The airport was opened in 1935 and was extensively used during World War II, when it was used as a ground for training fighter pilots.

Today, the airport is still used extensively as a training facility for all types of pilots, whether civil, commercial or military. Several aviation schools are found within the immediate vicinity of the airport. The airport is also a popular landing site for amateur pilots and aviation enthusiasts.

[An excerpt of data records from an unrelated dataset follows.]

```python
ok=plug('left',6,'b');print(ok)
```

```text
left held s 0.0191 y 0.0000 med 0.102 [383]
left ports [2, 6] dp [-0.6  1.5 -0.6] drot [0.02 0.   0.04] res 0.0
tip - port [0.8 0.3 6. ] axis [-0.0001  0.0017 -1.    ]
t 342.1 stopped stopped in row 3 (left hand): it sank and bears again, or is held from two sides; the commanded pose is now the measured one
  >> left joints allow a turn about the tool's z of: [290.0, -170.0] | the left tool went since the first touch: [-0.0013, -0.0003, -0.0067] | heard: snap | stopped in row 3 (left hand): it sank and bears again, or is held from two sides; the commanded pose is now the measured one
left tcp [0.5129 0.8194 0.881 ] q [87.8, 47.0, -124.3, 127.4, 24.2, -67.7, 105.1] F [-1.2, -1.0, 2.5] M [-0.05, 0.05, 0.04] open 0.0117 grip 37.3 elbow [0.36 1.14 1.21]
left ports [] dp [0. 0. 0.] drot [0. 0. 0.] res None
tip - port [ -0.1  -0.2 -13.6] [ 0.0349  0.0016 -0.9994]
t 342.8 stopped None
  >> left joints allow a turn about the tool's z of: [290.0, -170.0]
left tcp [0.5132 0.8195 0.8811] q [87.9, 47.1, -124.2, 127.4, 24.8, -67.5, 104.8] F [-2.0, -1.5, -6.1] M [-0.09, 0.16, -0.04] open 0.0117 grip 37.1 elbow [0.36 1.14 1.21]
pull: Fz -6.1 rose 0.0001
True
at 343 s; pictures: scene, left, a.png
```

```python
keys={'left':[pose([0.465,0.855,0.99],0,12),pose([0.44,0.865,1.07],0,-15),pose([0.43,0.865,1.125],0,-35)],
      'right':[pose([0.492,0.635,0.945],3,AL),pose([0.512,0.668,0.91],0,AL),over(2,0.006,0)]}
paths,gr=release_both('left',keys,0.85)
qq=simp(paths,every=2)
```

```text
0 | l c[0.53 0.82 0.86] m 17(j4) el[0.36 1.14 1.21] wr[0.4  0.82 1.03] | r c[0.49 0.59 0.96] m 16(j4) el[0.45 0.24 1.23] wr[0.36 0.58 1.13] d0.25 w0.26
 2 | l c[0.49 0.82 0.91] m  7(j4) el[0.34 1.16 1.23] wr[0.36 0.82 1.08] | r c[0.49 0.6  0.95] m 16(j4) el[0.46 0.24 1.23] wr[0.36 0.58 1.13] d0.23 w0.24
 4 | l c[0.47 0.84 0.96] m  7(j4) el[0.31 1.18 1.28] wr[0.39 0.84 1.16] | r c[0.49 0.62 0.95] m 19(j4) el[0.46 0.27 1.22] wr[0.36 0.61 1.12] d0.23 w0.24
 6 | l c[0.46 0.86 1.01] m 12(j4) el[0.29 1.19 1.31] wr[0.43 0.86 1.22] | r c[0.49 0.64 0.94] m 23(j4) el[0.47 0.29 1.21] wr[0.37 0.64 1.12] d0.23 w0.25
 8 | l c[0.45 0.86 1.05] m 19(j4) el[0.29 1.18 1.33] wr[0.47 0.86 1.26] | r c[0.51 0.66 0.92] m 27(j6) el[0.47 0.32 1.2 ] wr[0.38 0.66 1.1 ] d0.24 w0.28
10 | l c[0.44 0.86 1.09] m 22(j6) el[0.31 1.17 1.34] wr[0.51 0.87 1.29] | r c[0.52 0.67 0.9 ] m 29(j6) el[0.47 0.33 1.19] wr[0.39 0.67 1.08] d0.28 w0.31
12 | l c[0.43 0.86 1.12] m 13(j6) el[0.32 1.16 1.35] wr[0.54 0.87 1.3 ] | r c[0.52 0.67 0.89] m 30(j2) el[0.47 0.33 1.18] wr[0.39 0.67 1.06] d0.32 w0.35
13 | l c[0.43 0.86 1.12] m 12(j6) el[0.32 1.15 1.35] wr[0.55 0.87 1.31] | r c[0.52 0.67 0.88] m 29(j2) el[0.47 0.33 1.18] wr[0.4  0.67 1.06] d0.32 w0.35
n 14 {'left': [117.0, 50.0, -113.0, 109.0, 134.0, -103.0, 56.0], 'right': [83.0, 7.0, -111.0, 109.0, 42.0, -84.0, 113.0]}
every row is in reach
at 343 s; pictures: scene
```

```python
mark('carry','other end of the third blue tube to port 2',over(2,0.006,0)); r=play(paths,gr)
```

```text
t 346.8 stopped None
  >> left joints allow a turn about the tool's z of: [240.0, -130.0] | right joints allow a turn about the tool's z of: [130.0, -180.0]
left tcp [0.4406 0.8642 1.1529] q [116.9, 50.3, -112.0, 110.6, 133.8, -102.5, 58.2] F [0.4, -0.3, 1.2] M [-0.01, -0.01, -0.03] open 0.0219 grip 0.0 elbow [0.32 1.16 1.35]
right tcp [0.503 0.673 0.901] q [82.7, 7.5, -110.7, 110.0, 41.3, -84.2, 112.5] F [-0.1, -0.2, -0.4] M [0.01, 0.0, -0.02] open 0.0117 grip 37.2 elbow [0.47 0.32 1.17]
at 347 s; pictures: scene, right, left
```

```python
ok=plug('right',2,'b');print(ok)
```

The airport is recognized as a historical landmark — one of the few airports in the Philippines with such a designation.

==Incidents and accidents==
- On July 9, 2007, two Cessna 150s belonging from WCC Aviation School and Phoenix Aviation School respectively collided over Purok Ilang-Ilang, Barangay Ligas, Malolos while both aircraft were on their way to Ninoy Aquino International Airport. The crash killed an instructor and a student from the first aircraft and an Indian student in the second aircraft.
- On March 17, 2018, ten people, including all five passengers and crew on the aircraft and a further five people on the ground, were killed after a Piper PA-23 Apache crashed into a residential area near the airport shortly after takeoff.
- On September 17, 2021, a Cessna 152 plane with two pilots crashed in a vacant lot near the airport. Both pilots were injured, but managed to survive the crash.
- On February 10, 2024, a Cessna 152 plane made a safe emergency landing due to engine failure in a Malolos paddy field, southwest of North Luzon Expressway. The CAAP found that the Fliteline Aviation operated general aviation airplane carried an aircraft pilot and student pilot from Plaridel, Bulacan to Subic, Zambales in a touch-go flight training.
- On July 13, 2024, a Cessna 152 plane overshot the runway and collided with the perimeter fence and a residential property, injuring a pilot.